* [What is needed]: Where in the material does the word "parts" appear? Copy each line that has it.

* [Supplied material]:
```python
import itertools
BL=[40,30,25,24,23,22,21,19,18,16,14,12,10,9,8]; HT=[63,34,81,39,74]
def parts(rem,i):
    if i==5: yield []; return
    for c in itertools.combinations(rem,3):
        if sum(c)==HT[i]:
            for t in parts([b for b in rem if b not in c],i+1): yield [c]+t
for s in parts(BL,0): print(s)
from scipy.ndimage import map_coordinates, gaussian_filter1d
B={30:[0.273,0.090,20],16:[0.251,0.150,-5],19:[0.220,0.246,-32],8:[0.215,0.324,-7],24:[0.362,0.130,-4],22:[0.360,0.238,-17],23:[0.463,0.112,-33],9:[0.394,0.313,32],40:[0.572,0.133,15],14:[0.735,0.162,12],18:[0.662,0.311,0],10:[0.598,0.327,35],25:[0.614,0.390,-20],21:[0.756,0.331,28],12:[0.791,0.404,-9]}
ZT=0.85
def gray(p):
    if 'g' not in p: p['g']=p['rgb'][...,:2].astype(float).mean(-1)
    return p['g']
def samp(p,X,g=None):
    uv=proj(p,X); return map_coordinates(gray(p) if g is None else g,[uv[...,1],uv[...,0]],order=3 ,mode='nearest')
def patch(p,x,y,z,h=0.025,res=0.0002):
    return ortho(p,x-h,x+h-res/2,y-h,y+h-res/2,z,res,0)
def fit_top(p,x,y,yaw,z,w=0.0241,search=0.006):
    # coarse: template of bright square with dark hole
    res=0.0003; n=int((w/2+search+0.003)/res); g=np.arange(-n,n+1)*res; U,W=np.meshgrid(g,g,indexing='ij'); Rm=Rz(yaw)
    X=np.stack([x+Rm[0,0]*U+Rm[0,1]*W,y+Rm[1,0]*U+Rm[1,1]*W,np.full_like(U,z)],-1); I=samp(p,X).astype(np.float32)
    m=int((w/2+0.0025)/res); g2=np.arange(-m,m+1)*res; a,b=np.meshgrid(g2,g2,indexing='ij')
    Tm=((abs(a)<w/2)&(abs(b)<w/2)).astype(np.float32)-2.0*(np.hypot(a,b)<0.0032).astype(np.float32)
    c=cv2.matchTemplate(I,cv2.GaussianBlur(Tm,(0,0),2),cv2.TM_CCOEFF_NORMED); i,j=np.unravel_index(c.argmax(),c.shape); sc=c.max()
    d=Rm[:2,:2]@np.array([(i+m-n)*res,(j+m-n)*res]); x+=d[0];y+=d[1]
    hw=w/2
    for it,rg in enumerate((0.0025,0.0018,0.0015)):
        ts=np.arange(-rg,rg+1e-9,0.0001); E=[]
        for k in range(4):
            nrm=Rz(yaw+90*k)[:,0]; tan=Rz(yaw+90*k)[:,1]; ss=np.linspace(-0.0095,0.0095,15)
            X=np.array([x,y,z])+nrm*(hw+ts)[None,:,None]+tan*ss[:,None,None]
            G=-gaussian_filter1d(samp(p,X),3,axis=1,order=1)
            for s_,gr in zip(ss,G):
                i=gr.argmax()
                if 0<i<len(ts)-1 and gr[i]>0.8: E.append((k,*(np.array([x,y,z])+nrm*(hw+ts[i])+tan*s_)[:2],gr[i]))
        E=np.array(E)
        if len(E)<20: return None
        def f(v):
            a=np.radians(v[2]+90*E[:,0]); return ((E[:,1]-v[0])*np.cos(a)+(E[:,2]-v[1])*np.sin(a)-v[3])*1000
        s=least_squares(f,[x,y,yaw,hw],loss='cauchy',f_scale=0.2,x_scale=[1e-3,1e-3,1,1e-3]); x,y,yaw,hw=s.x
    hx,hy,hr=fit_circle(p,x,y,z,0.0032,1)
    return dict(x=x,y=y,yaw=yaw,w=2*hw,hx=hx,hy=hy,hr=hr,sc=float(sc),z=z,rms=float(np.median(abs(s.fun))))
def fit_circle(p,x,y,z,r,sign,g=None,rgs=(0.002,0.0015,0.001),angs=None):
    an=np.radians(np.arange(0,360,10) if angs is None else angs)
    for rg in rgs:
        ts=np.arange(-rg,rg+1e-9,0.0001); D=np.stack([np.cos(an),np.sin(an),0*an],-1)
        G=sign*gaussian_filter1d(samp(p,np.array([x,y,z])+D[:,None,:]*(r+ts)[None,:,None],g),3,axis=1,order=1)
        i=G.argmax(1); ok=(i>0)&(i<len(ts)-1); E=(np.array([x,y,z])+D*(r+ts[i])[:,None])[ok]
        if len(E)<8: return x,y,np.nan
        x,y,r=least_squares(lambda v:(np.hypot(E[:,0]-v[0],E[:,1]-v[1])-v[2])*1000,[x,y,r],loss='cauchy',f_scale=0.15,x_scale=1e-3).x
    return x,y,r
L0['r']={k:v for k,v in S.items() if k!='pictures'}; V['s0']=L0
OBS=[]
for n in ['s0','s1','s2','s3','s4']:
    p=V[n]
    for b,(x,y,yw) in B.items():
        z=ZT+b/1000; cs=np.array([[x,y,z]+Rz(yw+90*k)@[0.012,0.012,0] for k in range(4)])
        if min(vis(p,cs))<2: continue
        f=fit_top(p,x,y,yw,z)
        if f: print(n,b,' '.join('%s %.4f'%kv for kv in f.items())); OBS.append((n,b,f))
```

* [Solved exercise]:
def parts(rem,i):
            for t in parts([b for b in rem if b not in c],i+1): yield [c]+t
for s in parts(BL,0): print(s)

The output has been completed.